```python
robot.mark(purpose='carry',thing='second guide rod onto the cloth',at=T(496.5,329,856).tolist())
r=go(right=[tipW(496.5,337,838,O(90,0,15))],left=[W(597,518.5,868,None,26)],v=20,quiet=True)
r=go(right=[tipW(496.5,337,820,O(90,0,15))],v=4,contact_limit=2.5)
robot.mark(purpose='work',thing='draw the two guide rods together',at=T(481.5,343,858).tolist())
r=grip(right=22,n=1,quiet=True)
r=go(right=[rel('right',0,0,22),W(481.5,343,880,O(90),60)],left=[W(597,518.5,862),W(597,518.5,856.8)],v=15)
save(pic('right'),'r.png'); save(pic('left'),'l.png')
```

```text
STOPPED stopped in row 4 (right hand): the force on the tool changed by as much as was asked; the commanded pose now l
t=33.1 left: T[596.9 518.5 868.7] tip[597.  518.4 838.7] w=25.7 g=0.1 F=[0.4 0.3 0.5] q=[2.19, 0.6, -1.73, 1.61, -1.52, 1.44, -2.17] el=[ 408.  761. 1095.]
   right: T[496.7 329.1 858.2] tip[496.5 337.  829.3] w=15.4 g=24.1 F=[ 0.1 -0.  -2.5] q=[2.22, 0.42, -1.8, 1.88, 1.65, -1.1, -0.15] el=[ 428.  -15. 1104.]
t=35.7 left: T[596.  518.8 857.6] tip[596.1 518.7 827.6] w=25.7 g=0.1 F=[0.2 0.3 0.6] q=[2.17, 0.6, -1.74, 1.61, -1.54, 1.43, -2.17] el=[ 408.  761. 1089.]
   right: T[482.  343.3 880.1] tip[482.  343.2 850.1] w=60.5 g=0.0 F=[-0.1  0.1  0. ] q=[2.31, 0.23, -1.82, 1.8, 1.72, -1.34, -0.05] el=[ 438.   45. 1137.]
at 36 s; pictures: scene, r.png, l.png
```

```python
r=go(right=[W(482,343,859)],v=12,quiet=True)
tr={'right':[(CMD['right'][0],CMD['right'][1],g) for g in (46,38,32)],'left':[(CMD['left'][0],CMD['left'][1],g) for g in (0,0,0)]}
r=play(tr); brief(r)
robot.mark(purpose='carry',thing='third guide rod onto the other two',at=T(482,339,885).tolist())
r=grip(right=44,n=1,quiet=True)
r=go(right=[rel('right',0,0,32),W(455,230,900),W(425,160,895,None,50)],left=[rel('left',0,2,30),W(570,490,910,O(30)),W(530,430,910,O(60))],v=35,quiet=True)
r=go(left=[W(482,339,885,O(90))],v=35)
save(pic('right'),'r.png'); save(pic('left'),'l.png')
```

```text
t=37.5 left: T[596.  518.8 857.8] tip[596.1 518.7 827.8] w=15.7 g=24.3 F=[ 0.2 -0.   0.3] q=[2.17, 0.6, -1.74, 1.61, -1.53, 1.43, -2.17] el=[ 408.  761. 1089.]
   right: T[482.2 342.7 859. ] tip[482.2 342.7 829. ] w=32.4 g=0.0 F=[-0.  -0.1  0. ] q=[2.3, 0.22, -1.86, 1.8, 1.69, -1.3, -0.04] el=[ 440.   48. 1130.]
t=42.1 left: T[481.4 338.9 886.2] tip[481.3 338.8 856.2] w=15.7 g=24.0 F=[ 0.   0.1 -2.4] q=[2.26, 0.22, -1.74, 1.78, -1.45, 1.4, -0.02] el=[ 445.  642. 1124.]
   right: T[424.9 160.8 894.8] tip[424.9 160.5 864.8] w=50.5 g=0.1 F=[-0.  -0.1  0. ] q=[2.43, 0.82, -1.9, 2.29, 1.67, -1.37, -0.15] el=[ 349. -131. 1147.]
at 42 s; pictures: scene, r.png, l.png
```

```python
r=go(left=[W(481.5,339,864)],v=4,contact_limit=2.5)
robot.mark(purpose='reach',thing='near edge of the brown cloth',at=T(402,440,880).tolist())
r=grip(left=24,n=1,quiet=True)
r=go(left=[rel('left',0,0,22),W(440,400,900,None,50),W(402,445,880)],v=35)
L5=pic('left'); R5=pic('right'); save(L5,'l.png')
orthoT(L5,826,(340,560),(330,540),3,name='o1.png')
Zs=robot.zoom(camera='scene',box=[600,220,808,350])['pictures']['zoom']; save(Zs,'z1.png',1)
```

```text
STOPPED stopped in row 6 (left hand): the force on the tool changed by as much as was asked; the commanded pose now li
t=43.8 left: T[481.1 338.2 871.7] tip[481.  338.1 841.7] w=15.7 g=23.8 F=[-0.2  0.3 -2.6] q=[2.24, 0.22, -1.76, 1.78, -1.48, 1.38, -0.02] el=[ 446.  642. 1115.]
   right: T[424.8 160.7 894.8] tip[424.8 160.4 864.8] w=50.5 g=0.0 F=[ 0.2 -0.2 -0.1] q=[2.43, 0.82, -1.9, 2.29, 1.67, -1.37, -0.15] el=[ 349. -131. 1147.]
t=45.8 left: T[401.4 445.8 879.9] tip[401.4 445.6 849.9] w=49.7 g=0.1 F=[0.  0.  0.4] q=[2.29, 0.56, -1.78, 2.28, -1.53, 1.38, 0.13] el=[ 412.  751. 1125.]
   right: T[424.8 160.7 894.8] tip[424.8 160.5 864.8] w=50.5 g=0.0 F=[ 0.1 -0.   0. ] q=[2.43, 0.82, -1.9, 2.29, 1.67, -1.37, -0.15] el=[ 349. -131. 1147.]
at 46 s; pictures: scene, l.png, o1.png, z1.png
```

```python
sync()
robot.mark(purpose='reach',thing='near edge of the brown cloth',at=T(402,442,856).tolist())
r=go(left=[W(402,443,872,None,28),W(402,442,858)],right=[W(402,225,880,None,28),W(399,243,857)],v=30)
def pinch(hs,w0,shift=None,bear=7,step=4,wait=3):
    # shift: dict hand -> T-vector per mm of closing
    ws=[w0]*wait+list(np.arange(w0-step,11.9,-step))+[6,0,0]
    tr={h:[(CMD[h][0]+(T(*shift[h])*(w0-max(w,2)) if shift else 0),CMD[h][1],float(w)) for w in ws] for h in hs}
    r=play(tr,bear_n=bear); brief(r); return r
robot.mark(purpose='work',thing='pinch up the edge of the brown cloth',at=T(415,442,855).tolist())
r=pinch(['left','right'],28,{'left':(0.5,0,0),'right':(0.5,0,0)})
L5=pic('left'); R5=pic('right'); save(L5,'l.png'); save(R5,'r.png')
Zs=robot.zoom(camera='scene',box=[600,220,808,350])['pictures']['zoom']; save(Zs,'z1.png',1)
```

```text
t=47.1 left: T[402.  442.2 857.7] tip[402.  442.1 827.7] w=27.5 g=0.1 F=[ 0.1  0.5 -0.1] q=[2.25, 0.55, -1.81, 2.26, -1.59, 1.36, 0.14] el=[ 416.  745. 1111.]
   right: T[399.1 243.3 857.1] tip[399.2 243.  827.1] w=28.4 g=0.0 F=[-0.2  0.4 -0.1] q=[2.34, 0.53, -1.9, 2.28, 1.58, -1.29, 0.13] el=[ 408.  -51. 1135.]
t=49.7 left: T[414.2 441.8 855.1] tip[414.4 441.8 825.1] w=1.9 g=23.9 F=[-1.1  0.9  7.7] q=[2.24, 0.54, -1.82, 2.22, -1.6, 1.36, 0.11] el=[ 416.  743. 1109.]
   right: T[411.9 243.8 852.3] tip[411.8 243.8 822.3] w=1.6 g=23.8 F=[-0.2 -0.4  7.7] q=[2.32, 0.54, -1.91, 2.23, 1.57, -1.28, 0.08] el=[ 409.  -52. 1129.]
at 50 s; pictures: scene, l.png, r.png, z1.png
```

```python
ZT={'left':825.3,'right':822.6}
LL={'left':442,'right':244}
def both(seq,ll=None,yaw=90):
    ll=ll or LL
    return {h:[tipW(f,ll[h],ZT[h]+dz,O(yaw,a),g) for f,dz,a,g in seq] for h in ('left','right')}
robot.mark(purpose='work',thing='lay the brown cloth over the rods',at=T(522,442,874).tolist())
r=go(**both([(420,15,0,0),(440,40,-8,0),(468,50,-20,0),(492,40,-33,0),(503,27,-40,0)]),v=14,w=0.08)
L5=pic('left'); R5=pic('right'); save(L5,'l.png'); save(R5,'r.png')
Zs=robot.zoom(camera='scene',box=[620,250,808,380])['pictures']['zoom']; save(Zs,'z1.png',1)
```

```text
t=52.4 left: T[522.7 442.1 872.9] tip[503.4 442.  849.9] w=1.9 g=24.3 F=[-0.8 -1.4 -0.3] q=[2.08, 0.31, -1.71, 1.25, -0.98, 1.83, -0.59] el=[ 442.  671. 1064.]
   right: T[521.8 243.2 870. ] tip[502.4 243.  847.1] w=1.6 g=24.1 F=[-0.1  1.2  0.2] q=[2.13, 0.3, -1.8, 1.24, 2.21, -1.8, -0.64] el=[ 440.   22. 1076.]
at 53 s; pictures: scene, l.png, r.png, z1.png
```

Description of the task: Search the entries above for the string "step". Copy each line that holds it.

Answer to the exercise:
def pinch(hs,w0,shift=None,bear=7,step=4,wait=3):
    ws=[w0]*wait+list(np.arange(w0-step,11.9,-step))+[6,0,0]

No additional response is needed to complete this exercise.